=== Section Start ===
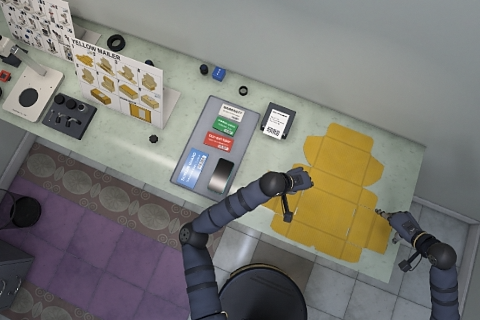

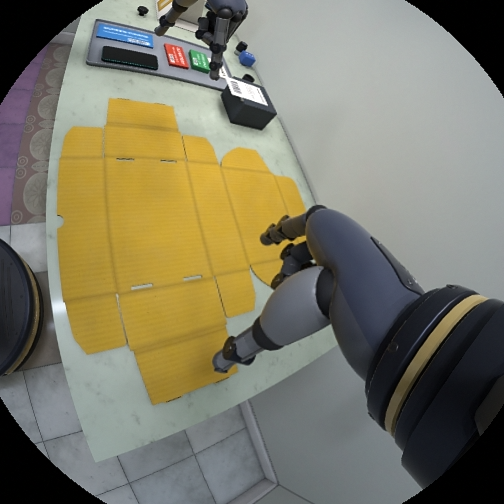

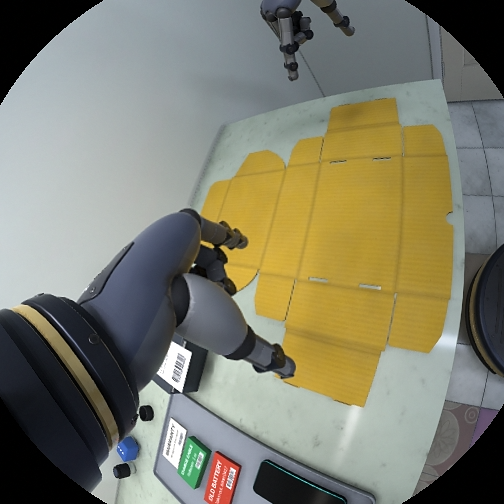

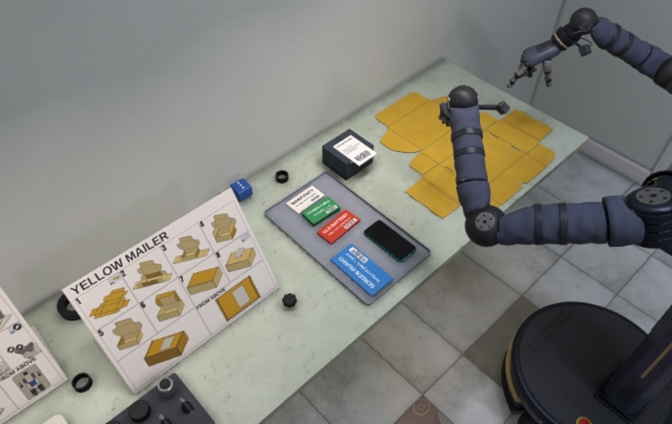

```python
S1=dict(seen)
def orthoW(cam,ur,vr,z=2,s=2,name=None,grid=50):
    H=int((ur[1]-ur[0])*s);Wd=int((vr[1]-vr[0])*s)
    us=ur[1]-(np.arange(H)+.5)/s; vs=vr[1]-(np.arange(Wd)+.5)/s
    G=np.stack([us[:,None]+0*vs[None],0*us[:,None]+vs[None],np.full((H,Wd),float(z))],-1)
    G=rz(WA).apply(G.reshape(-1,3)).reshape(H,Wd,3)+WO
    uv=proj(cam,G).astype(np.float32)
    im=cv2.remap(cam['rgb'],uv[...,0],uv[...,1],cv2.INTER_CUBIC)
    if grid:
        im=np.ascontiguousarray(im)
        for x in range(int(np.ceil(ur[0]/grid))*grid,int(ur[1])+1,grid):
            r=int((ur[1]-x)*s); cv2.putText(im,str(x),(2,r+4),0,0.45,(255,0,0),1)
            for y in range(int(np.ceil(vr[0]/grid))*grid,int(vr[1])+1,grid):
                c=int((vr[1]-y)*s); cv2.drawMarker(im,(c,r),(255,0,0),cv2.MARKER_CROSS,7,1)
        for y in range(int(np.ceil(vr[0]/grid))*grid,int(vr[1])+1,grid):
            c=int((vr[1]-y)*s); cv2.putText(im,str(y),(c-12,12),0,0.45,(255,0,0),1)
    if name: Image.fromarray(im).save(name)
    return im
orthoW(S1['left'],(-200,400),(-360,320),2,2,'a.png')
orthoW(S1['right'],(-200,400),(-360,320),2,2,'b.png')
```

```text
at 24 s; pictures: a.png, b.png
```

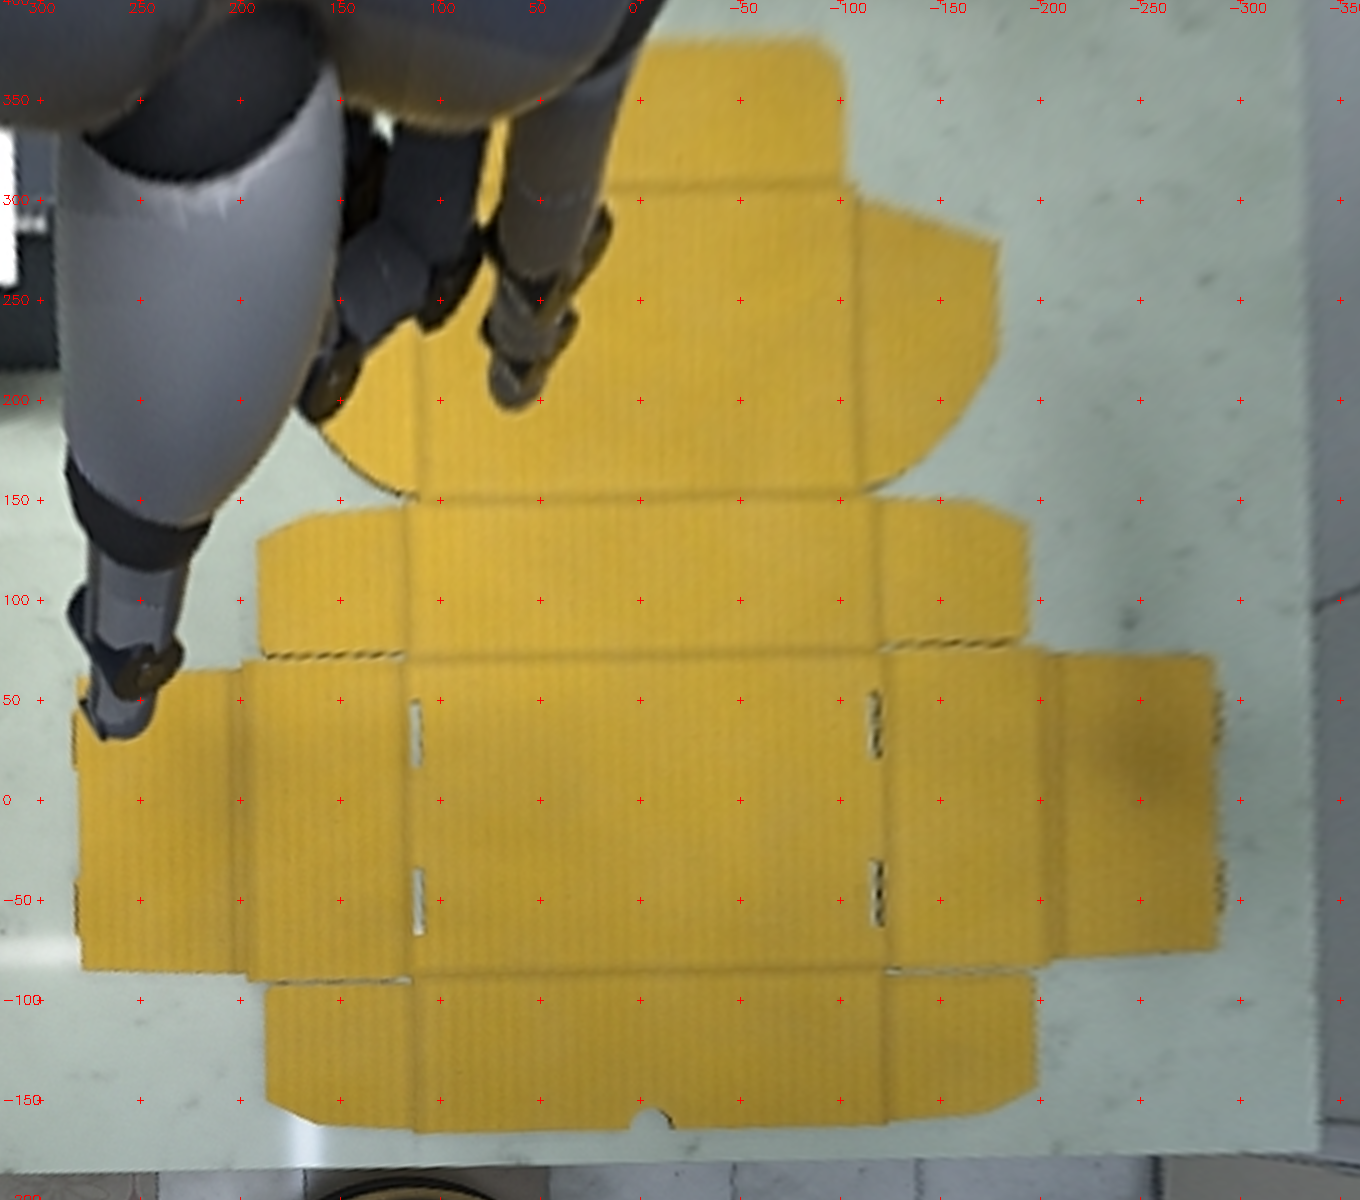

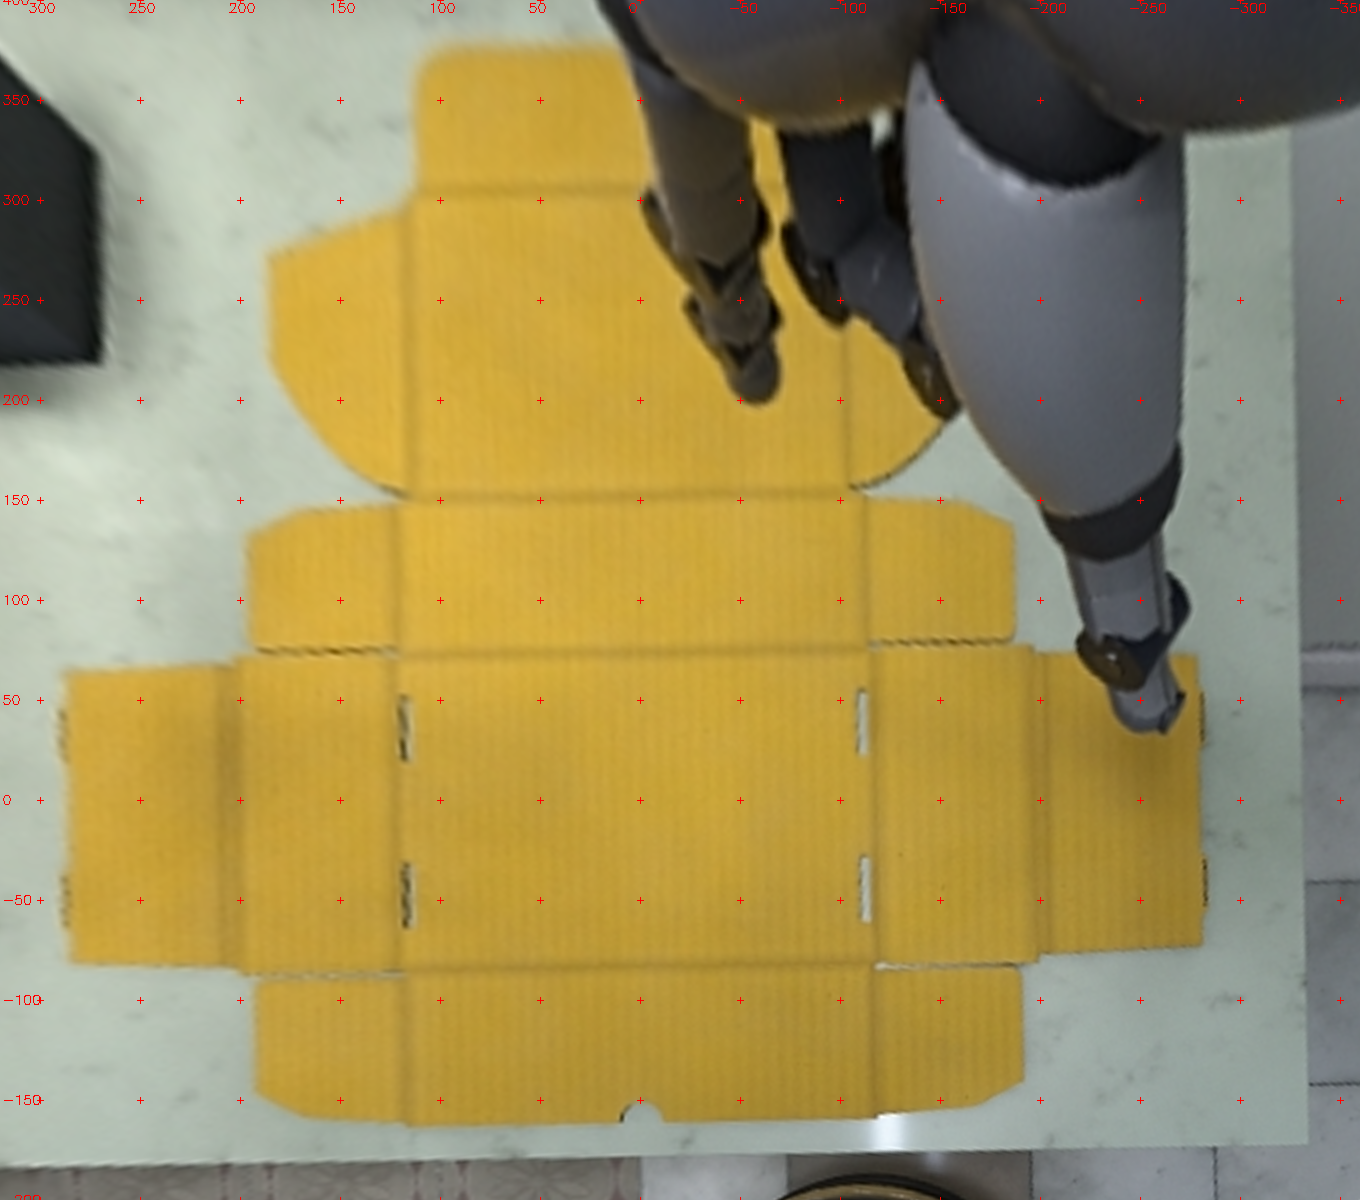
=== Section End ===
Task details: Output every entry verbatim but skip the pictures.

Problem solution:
```python
S1=dict(seen)
def orthoW(cam,ur,vr,z=2,s=2,name=None,grid=50):
    H=int((ur[1]-ur[0])*s);Wd=int((vr[1]-vr[0])*s)
    us=ur[1]-(np.arange(H)+.5)/s; vs=vr[1]-(np.arange(Wd)+.5)/s
    G=np.stack([us[:,None]+0*vs[None],0*us[:,None]+vs[None],np.full((H,Wd),float(z))],-1)
    G=rz(WA).apply(G.reshape(-1,3)).reshape(H,Wd,3)+WO
    uv=proj(cam,G).astype(np.float32)
    im=cv2.remap(cam['rgb'],uv[...,0],uv[...,1],cv2.INTER_CUBIC)
    if grid:
        im=np.ascontiguousarray(im)
        for x in range(int(np.ceil(ur[0]/grid))*grid,int(ur[1])+1,grid):
            r=int((ur[1]-x)*s); cv2.putText(im,str(x),(2,r+4),0,0.45,(255,0,0),1)
            for y in range(int(np.ceil(vr[0]/grid))*grid,int(vr[1])+1,grid):
                c=int((vr[1]-y)*s); cv2.drawMarker(im,(c,r),(255,0,0),cv2.MARKER_CROSS,7,1)
        for y in range(int(np.ceil(vr[0]/grid))*grid,int(vr[1])+1,grid):
            c=int((vr[1]-y)*s); cv2.putText(im,str(y),(c-12,12),0,0.45,(255,0,0),1)
    if name: Image.fromarray(im).save(name)
    return im
orthoW(S1['left'],(-200,400),(-360,320),2,2,'a.png')
orthoW(S1['right'],(-200,400),(-360,320),2,2,'b.png')
```

```text
at 24 s; pictures: a.png, b.png
```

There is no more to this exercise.